UNITED STATES DISTRICT COURT FOR THE EASTERN DISTRICT OF CALIFORNIA
May 28, 2013
No. 2:11-cv-2548 TLN DAD P (E.D. Cal. May. 28, 2013)

Opinion

No. 2:11-cv-2548 TLN DAD P

05-28-2013

EDWARD LONG, Plaintiff, v. D. MINER et al., Defendants.


FINDINGS AND RECOMMENDATIONS

Plaintiff is a state prisoner proceeding pro se with a civil rights action seeking relief under 42 U.S.C. § 1983. This matter is before the court on a motion to dismiss brought on behalf of defendants McLean, Martinez, and Miner. Plaintiff has filed an opposition to the motion, and defendants have filed a reply.

BACKGROUND

Plaintiff is proceeding on an amended complaint against defendants Housley, McLean, Martinez, Miner, and Williams. Therein, plaintiff alleges that he suffers from rheumatoid arthritis and has not received adequate medical care for his condition. Plaintiff alleges that he complained about his medical care through the administrative grievance process but received no appropriate relief. Plaintiff claims that the defendants have violated his rights under the Eighth Amendment. In terms of relief, plaintiff requests an award of monetary damages. (Am. Compl. at 3 & Attach. 1-14.)

Defendant Williams is represented by separate counsel and is not a party to this motion. Defendant Houseley has yet to appear in this action.

THE PARTIES' ARGUMENTS

In the pending motion to dismiss, defense counsel argues that plaintiff's complaint fails to state a cognizable claim against inmate appeal coordinator defendants McLean, Martinez, and Miner because plaintiff has no separate constitutional right to a prison grievance or appeal system and, at most, plaintiff has alleged a difference of opinion with defendants as to the medical treatment he believes he needed. Counsel also argues that the moving defendants are entitled to qualified immunity because they promptly reviewed and responded to plaintiff's inmate grievances and did not violate his constitutional rights.
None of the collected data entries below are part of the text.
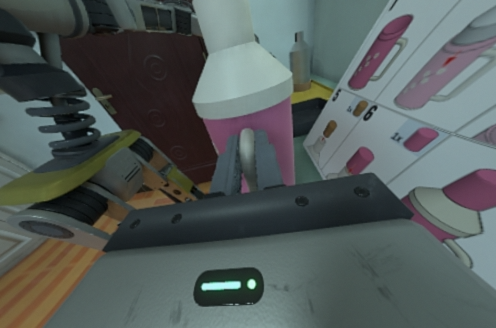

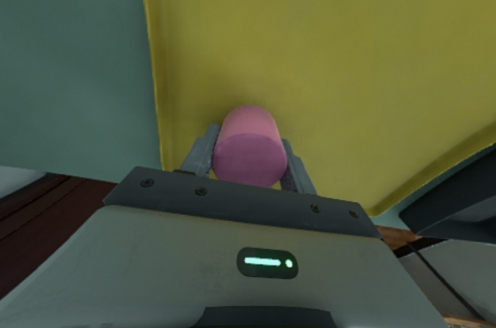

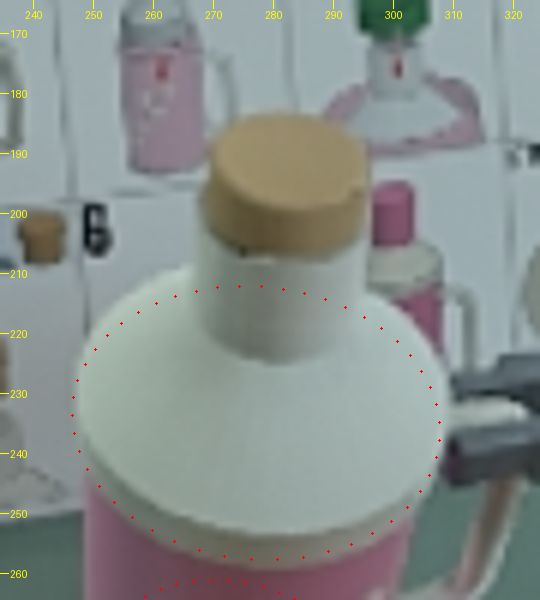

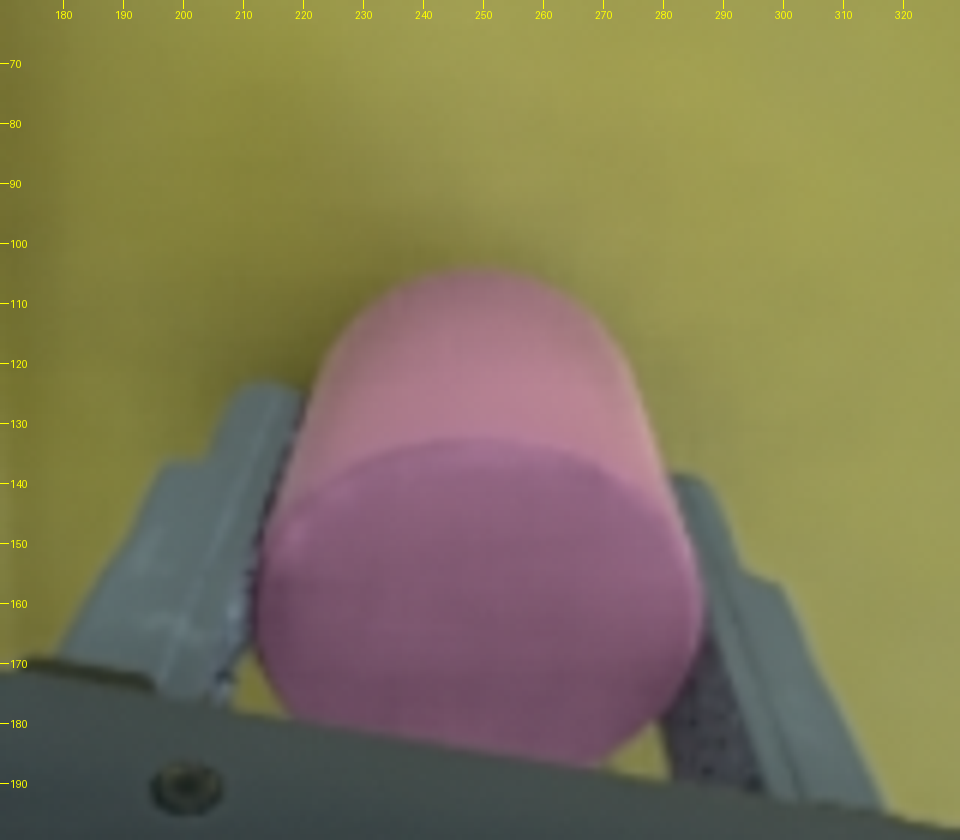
Finally, counsel argues that plaintiff's state law negligence claim does not allege the involvement of any of the defendants and should be dismissed without prejudice to plaintiff's re-filing of a complaint in state court. (Defs.' Mot. to Dismiss at 4-6.)

In opposition to the pending motion, plaintiff argues that his complaint states a cognizable claim against the appeal coordinator defendants because he has specifically alleged that those defendants failed to schedule medically necessary appointments for him. Plaintiff also argues that the named defendants are highly-trained medical professionals yet delayed, interfered with, and denied him medical care, so they should not be able to escape liability through qualified immunity. Finally, plaintiff argues that he "obviously implied" that his state law negligence claim was directed at the defendants he named in the complaint. (Pl.'s Opp'n to Defs.' Mot. to Dismiss at 1-7.)
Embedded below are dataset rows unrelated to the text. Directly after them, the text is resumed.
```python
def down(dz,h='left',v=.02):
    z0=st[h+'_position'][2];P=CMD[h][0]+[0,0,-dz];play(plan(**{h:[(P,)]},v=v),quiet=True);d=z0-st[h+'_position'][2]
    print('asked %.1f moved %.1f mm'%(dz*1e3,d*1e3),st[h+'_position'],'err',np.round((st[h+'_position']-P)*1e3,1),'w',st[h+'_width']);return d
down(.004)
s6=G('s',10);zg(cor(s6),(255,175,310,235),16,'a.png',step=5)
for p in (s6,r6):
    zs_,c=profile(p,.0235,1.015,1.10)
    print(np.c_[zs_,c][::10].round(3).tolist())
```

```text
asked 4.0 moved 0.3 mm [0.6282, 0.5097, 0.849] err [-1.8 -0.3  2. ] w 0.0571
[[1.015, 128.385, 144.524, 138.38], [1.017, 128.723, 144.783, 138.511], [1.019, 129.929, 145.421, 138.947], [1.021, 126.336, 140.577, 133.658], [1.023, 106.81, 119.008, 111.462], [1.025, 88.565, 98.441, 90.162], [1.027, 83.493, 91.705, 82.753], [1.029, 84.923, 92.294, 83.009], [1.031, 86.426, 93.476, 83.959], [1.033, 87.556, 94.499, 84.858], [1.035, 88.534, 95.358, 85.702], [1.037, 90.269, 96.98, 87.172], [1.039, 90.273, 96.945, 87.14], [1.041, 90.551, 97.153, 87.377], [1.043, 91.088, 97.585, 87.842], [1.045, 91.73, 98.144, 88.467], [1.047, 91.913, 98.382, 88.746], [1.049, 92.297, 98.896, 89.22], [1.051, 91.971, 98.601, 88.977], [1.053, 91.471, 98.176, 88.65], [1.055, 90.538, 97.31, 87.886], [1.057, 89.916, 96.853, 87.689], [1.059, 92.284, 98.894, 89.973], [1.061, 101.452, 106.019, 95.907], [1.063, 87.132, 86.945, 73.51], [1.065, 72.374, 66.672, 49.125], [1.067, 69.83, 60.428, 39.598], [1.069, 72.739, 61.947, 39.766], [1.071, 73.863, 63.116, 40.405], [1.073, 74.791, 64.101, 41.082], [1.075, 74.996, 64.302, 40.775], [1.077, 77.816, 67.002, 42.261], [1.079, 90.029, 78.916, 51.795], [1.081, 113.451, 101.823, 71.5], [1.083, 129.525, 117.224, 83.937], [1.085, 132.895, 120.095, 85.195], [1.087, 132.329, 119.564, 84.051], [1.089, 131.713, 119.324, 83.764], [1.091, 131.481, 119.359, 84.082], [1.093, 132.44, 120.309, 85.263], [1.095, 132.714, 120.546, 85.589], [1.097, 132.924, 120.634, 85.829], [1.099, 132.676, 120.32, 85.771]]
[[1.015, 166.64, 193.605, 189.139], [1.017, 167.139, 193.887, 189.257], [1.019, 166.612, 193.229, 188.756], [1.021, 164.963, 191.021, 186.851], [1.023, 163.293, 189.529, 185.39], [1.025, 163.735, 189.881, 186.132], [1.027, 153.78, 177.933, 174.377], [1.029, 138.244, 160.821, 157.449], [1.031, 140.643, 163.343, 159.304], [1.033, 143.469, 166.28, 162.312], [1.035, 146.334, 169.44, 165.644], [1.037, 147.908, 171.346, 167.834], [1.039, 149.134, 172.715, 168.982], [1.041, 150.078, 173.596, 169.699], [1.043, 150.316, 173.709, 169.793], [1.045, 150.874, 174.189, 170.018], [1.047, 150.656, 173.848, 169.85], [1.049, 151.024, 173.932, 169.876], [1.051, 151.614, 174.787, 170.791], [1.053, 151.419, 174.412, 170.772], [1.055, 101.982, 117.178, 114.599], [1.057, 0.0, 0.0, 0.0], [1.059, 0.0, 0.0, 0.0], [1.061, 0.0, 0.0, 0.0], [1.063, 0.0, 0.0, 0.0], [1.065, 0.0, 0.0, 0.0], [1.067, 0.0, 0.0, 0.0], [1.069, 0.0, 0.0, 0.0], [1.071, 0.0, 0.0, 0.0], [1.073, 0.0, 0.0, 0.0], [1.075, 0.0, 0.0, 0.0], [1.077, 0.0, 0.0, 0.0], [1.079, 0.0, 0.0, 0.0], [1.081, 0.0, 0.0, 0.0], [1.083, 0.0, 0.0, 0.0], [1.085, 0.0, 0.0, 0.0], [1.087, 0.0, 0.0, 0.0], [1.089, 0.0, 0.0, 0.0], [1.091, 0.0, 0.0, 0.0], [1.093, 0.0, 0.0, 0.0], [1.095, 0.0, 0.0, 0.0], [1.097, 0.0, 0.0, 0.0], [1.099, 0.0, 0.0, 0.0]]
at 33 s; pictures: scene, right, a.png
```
APPLICABLE LEGAL STANDARDS

I. Motion to Dismiss Pursuant to Rule 12(b)(6)

A motion to dismiss pursuant to Rule 12(b)(6) of the Federal Rules of Civil Procedure tests the sufficiency of the complaint. North Star Int'l v. Arizona Corp. Comm'n, 720 F.2d 578, 581 (9th Cir. 1983). Dismissal of the complaint, or any claim within it, "can be based on the lack of a cognizable legal theory or the absence of sufficient facts alleged under a cognizable legal theory." Balistreri v. Pacifica Police Dep't, 901 F.2d 696, 699 (9th Cir. 1990). To survive dismissal for failure to state a claim a complaint must contain more than "a formulaic recitation of the elements of a cause of action;" it must contain factual allegations sufficient "to raise a right to relief above the speculative level." Bell Atlantic Corp. v. Twombly, 550 U.S. 544, 555 (2007). See also Ashcroft v. Iqbal, 556 U.S. 662, 679 (2009) ("While legal conclusions can provide a framework for a complaint, they must be supported by factual allegations.").

In determining whether a pleading states a claim, the court accepts as true all material allegations in the complaint and construes those allegations, as well as the reasonable inferences that can be drawn from them, in the light most favorable to the plaintiff. Hishon v. King & Spalding, 467 U.S. 69, 73 (1984); Hosp. Bldg. Co. v. Trustees of Rex Hosp., 425 U.S. 738, 740 (1976); Love v. United States, 915 F.2d 1242, 1245 (9th Cir. 1989). In the context of a motion to dismiss, the court also resolves doubts in the plaintiff's favor. Jenkins v. McKeithen, 395 U.S. 411, 421 (1969). However, the court need not accept as true conclusory allegations, unreasonable inferences, or unwarranted deductions of fact. W. Mining Council v. Watt, 643 F.2d 618, 624 (9th Cir. 1981).

In general, pro se pleadings are held to a less stringent standard than those drafted by lawyers. Haines v. Kerner, 404 U.S. 519, 520 (1972). The court has an obligation to construe such pleadings liberally. Bretz v. Kelman, 773 F.2d 1026, 1027 n.1 (9th Cir. 1985) (en banc). However, the court's liberal interpretation of a pro se complaint may not supply essential elements of the claim that were not pled. Ivey v. Bd. of Regents of Univ. of Alaska, 673 F.2d 266, 268 (9th Cir. 1982); see also Pena v. Gardner, 976 F.2d 469, 471 (9th Cir. 1992).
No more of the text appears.